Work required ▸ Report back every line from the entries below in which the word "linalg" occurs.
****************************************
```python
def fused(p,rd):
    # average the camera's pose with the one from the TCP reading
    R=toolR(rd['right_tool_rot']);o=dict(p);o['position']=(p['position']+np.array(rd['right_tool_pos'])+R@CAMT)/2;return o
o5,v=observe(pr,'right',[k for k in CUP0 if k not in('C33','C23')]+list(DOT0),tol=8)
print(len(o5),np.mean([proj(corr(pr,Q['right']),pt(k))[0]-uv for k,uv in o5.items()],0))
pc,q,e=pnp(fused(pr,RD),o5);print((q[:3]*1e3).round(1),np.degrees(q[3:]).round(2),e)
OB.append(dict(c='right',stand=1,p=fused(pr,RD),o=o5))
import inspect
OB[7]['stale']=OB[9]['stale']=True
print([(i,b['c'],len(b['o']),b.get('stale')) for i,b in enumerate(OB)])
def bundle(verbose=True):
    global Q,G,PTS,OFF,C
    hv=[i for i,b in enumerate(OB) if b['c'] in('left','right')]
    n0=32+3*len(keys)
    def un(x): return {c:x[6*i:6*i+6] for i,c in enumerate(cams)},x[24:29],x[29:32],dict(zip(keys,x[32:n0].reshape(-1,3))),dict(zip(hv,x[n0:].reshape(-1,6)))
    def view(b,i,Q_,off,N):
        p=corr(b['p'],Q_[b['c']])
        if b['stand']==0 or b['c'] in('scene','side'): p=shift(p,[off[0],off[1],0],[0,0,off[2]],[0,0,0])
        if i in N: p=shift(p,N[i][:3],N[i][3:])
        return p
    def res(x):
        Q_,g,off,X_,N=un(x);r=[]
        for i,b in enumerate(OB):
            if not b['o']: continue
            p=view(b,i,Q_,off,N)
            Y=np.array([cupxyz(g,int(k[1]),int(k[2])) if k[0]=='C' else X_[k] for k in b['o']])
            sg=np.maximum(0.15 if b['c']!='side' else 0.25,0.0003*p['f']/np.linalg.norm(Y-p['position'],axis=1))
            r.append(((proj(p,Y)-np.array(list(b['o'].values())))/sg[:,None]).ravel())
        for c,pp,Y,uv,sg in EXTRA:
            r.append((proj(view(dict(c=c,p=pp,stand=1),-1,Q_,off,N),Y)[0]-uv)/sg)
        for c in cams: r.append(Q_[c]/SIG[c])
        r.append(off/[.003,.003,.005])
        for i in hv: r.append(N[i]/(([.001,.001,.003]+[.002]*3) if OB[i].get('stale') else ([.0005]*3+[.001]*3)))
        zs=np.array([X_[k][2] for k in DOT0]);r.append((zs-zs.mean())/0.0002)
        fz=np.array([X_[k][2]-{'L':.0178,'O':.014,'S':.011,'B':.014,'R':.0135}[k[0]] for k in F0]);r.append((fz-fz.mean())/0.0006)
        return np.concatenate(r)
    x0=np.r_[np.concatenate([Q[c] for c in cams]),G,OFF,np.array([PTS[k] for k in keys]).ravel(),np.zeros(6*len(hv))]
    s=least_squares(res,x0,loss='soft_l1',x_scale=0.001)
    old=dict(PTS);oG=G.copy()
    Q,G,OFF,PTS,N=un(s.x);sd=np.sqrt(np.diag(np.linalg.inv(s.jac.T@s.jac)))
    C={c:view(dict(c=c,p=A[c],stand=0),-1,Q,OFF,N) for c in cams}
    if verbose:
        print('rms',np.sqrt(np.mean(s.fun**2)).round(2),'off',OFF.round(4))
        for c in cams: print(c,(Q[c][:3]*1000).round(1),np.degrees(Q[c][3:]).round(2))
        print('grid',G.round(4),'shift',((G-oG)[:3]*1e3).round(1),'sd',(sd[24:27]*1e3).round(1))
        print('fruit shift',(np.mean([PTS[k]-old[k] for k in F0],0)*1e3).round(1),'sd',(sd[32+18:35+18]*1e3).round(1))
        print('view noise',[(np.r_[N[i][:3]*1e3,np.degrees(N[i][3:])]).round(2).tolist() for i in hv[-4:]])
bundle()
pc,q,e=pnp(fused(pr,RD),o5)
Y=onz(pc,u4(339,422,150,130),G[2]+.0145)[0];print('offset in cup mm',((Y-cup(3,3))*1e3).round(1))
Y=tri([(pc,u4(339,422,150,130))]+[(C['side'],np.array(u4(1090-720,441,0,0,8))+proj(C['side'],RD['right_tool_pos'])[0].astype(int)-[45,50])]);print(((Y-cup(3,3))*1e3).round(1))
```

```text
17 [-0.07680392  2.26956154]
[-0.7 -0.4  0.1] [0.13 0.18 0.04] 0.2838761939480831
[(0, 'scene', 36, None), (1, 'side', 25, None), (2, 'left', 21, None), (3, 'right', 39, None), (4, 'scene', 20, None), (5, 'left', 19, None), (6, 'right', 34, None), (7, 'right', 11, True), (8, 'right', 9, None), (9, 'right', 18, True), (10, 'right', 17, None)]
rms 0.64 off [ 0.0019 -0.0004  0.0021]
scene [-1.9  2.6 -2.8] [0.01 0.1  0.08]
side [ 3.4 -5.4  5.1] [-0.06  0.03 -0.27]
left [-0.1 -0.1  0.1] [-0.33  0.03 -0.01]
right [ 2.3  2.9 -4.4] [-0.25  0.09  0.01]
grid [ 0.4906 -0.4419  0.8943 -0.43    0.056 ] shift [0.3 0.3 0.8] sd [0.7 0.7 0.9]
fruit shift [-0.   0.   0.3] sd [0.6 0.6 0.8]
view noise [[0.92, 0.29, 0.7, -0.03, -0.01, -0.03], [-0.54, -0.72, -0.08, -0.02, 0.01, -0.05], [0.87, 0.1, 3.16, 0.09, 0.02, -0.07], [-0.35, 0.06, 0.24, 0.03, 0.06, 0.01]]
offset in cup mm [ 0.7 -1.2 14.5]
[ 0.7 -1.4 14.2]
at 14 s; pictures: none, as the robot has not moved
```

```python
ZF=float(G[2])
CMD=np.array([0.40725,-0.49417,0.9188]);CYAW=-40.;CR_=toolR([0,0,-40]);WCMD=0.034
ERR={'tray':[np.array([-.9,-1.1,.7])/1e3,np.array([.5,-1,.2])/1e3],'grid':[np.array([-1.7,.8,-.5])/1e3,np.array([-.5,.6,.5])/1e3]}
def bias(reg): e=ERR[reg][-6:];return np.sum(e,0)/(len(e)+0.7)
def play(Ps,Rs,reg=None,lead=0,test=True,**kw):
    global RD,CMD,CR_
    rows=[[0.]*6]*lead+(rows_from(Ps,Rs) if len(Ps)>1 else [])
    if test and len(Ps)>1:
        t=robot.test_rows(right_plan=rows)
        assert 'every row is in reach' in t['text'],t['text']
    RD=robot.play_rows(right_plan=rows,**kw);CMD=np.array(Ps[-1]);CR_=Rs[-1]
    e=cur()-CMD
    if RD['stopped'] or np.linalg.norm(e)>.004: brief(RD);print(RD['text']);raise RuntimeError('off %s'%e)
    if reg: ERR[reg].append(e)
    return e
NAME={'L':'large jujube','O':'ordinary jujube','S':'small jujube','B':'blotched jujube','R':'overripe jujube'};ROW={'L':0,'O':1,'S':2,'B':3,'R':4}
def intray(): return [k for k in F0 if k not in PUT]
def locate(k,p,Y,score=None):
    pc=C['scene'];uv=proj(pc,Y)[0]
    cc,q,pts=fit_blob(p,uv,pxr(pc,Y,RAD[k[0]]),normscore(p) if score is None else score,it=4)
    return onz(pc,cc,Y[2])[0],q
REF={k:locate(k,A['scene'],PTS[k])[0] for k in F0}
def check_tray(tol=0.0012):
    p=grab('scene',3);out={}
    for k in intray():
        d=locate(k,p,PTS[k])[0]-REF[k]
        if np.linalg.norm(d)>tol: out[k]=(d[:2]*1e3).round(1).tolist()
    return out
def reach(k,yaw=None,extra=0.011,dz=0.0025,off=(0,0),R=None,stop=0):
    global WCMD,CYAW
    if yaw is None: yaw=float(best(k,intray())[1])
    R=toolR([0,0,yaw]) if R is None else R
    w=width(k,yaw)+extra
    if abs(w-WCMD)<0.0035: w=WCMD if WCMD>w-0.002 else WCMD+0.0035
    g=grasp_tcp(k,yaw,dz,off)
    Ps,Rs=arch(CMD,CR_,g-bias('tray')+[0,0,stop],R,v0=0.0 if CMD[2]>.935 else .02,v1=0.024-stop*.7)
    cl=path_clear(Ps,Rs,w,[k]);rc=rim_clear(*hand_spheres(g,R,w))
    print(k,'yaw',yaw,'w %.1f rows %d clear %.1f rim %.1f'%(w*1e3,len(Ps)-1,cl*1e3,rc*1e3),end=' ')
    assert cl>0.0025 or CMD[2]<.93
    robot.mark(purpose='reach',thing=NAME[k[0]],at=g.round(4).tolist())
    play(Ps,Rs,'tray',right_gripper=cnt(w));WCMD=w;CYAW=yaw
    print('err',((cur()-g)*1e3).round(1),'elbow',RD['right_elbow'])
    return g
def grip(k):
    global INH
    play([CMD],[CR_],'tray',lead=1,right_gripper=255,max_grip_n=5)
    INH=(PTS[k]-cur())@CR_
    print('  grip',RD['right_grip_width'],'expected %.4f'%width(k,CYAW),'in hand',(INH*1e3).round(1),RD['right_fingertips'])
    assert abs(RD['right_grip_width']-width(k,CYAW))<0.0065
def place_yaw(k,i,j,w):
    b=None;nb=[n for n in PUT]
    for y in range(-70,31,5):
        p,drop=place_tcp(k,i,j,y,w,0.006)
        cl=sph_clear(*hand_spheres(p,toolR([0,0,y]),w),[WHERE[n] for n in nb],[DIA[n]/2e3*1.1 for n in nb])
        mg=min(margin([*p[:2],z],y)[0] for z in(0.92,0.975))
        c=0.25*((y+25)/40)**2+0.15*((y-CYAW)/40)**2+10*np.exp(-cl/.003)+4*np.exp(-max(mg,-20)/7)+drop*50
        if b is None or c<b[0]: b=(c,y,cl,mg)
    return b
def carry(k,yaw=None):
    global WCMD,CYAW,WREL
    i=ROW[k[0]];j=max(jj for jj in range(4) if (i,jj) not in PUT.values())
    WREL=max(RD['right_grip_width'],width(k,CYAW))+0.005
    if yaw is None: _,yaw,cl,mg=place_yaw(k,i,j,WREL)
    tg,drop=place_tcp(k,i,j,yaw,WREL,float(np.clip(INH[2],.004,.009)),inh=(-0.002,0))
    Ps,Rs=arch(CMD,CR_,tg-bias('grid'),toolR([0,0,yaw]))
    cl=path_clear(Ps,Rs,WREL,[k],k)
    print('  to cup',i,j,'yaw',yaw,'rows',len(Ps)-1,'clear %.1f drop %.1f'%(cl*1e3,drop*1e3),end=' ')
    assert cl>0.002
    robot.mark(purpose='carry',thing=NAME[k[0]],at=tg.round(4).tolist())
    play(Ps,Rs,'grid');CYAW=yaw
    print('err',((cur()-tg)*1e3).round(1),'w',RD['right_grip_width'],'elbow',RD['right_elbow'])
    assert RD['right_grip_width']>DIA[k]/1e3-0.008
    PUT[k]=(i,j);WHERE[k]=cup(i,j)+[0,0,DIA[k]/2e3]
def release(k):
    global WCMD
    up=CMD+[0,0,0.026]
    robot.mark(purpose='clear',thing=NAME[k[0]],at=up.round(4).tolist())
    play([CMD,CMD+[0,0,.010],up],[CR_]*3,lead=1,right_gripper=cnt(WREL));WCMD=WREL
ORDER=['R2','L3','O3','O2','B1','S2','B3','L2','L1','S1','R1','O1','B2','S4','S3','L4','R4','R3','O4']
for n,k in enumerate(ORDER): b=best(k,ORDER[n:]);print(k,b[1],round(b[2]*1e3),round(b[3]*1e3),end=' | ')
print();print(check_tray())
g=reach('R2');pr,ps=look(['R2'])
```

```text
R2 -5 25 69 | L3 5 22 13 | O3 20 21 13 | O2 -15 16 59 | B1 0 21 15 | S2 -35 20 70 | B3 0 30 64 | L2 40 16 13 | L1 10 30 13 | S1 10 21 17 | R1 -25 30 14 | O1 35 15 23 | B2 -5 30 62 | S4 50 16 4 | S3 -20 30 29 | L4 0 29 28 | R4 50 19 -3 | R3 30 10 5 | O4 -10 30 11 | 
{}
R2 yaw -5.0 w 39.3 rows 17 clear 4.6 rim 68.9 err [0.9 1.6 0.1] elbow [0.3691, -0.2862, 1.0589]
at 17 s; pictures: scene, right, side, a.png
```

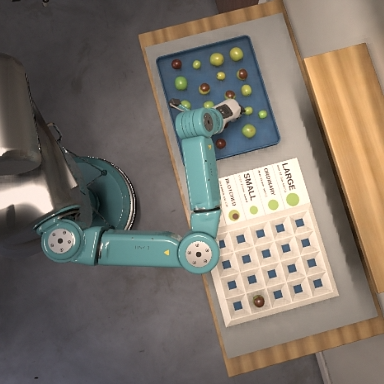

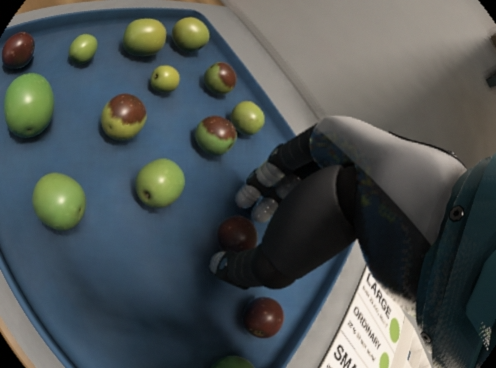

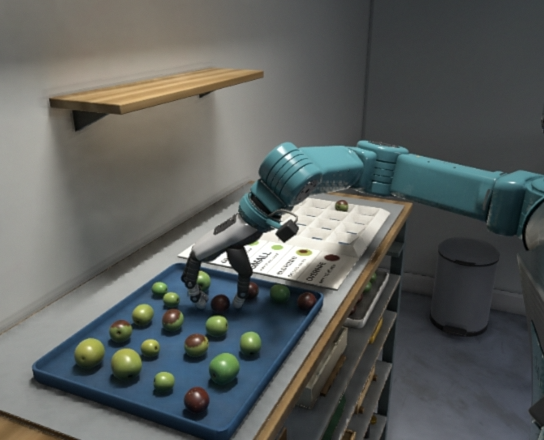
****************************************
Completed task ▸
            sg=np.maximum(0.15 if b['c']!='side' else 0.25,0.0003*p['f']/np.linalg.norm(Y-p['position'],axis=1))
    Q,G,OFF,PTS,N=un(s.x);sd=np.sqrt(np.diag(np.linalg.inv(s.jac.T@s.jac)))
    if RD['stopped'] or np.linalg.norm(e)>.004: brief(RD);print(RD['text']);raise RuntimeError('off %s'%e)
        if np.linalg.norm(d)>tol: out[k]=(d[:2]*1e3).round(1).tolist()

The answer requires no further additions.